Причины такого отсутствия «капли алкоголя» лежат, по Чехову, в истории. Жизнь настолько усложнилась, некоторые из прежних идеалов так дискредитировали себя, истина так многообразна, что было бы грандиозным самомнением претендовать на абсолютные ответы.
Поэтому высоким титулам поэта-пророка, «глаголом жгущего сердца людей», или писателя-учителя, страстно обличающего общественные язвы, Чехов предпочитает скромное звание литератора, беллетриста, сделанного из того же теста, что и его читатели, и по мере сил исполняющего свой долг (на эту тему и написана, еще в юности, иронически-исповедальная «Марья Ивановна»). Литератор – не хранитель, а со-искатель истины, владеющий словом и образом, собеседник разговора наедине. «Вы спрашиваете: следует ли, написав рассказ, читать его до напечатания? По моему мнению, не следует давать никому читать ни до, ни после. Тот, кому нужно, сам прочтет, и не тогда, когда Вам хочется, а когда ему самому хочется» (Б. Лазаревскому, 30 января 1900 г.; П 9, 37).

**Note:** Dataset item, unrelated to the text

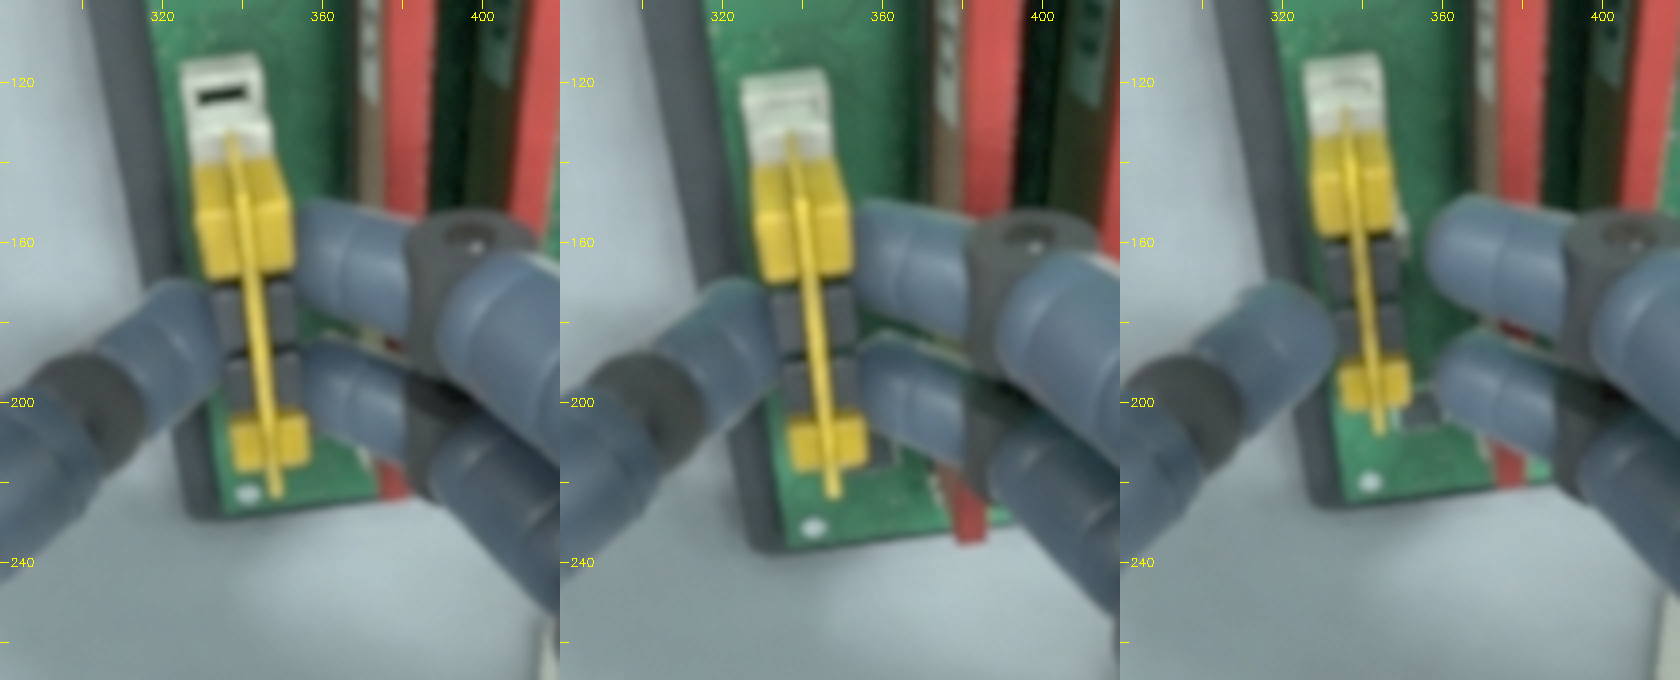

Он стал таким интимным, близким собеседником, «нашим Антошей Чехонте» (В. Розанов) для целого поколения, часто более важным и понятным, чем «большая классика» с ее напряженным, экстатическим пафосом, проповедью и пророчеством.

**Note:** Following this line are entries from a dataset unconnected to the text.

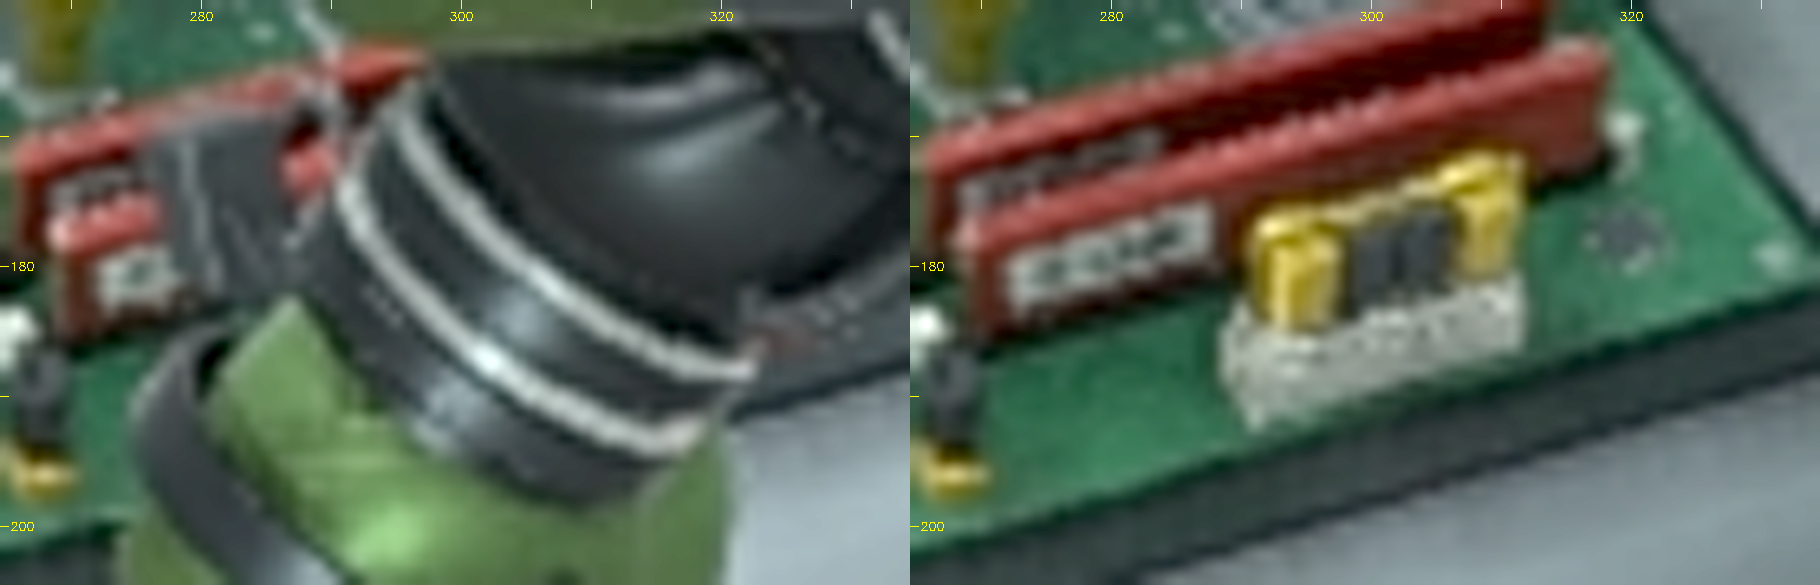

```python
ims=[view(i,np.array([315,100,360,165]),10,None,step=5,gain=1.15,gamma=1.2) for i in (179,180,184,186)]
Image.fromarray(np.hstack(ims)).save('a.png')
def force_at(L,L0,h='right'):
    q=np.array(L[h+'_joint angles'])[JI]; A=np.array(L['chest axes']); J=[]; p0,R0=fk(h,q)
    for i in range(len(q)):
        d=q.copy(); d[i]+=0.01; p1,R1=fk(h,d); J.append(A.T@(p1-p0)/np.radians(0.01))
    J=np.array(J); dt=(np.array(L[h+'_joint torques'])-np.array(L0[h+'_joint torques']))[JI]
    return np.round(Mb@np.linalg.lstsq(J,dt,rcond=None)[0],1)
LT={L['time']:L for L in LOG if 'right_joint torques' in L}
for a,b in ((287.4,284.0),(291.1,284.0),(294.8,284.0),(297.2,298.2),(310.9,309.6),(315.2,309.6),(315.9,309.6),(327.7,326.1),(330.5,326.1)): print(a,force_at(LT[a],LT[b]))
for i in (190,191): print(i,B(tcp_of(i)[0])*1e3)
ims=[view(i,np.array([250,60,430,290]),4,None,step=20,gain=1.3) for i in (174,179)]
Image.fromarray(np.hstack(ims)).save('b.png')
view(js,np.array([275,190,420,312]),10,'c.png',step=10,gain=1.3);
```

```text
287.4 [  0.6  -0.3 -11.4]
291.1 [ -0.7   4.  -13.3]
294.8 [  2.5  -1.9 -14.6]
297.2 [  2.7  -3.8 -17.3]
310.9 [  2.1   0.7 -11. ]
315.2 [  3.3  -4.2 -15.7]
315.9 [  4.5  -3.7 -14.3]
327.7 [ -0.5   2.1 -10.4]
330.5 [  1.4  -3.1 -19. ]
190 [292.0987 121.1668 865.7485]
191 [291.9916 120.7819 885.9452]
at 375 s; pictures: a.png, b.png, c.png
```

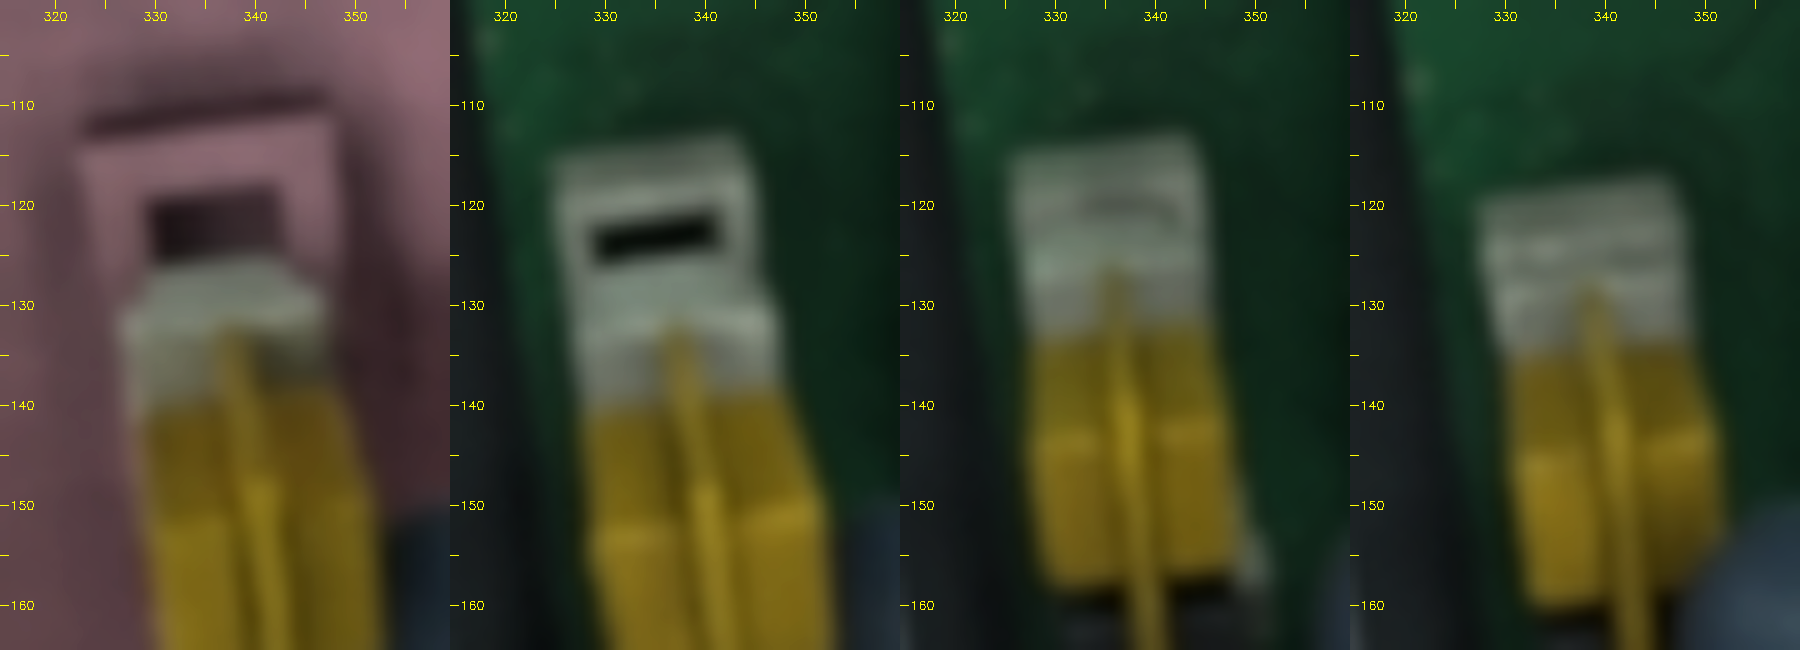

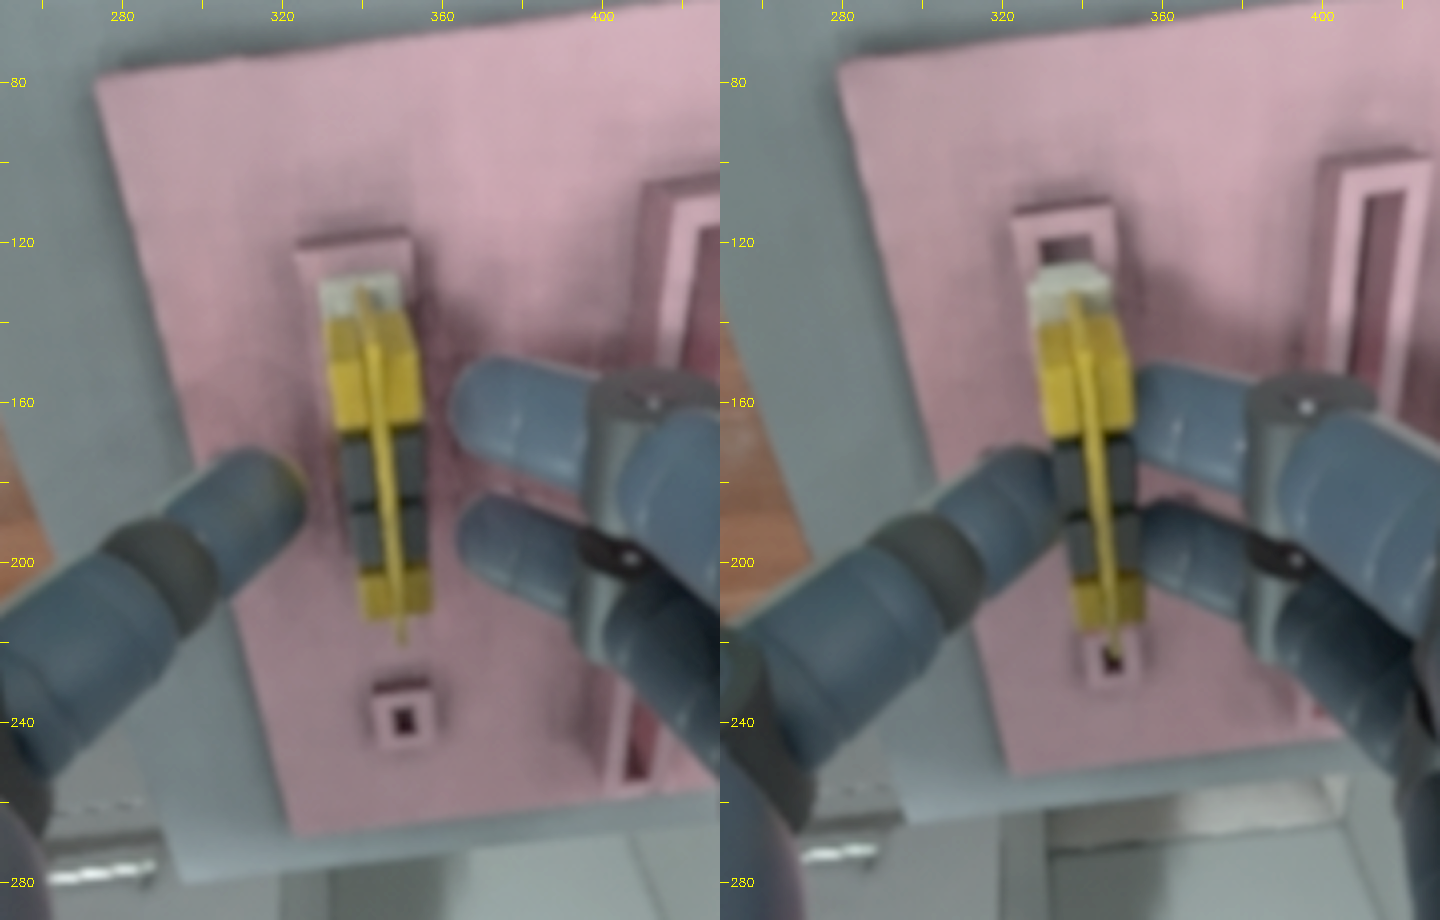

Один из современников, его знакомый, журналист и врач В. А. Поссе, вспоминал о своем чтении публичной лекции о Толстом и Достоевском уже после смерти Чехова: «Ко мне явились гимназистки старшего класса местной гимназии и просили прочитать лекцию о Чехове. Но я отказался, откровенно заявив, что Чехова я читал, но не изучал. Они очень огорчились и, уходя, добродушно сказали: „Вы уж, пожалуйста, Чехова хорошенько изучите, он нам гораздо ближе Достоевского и Толстого“»[12].
И сам «великий Лев» временами ревниво замечал, что его поздняя общественно-философская проповедь, его попытки открыть всеобщую истину и профессору, и мужику, и императору, и России, и всему миру вызывают не такое понимание, как вроде бы ни на что, кроме художества, не рассчитанное чеховское слово.

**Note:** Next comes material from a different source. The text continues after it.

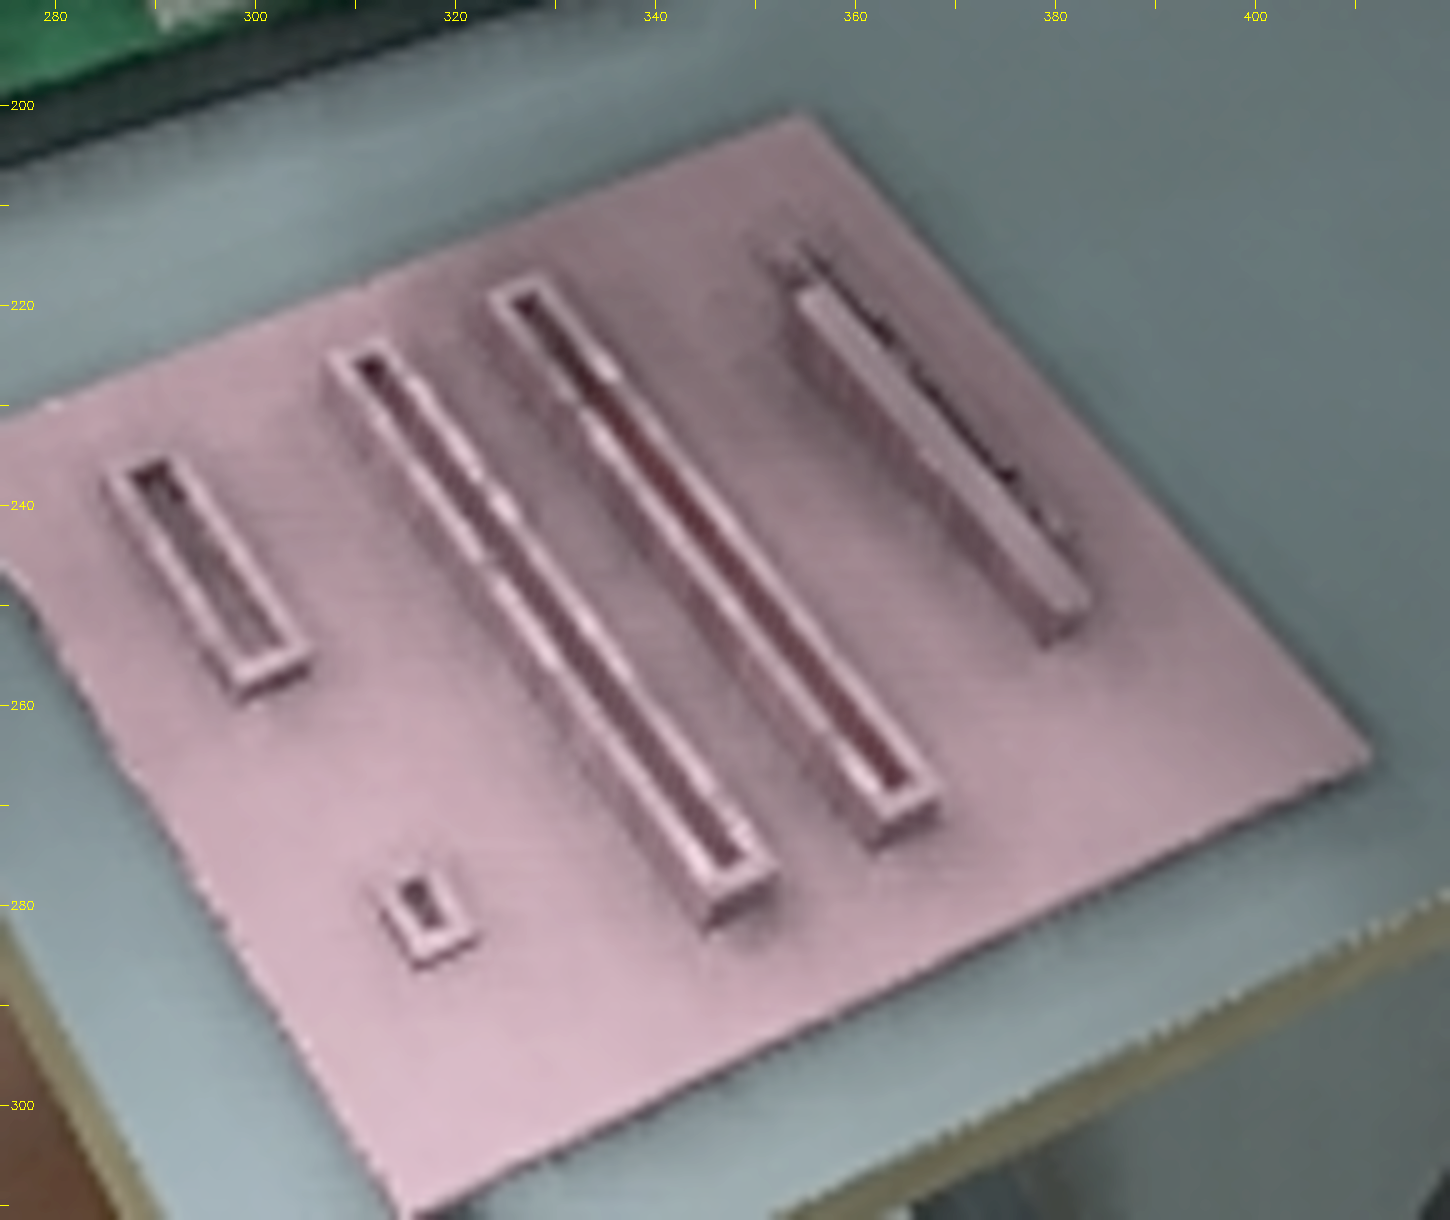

«И теперь уже получил два письма от революционеров, – записывает Д. П. Маковицкий в августе 1905 г. слова Толстого. – Один цитирует Чехова. „Надо учиться, учиться науке спасения“. Искусственная, насилу придуманная фраза, которой он, Чехов, закончил какой-то рассказ. (Вероятно, речь идет о финале рассказа „Убийство“, где сказано: „…хотелось жить, вернуться домой, рассказать там про свою новую веру и спасти от погибели хотя бы одного человека и прожить без страданий хотя бы один день“. – И. С.) Они видят в Чехове… таинственные пророчества. Я в Чехове вижу художника, они – молодежь – учителя, пророка. А Чехов учит, как соблазнять женщин»[13].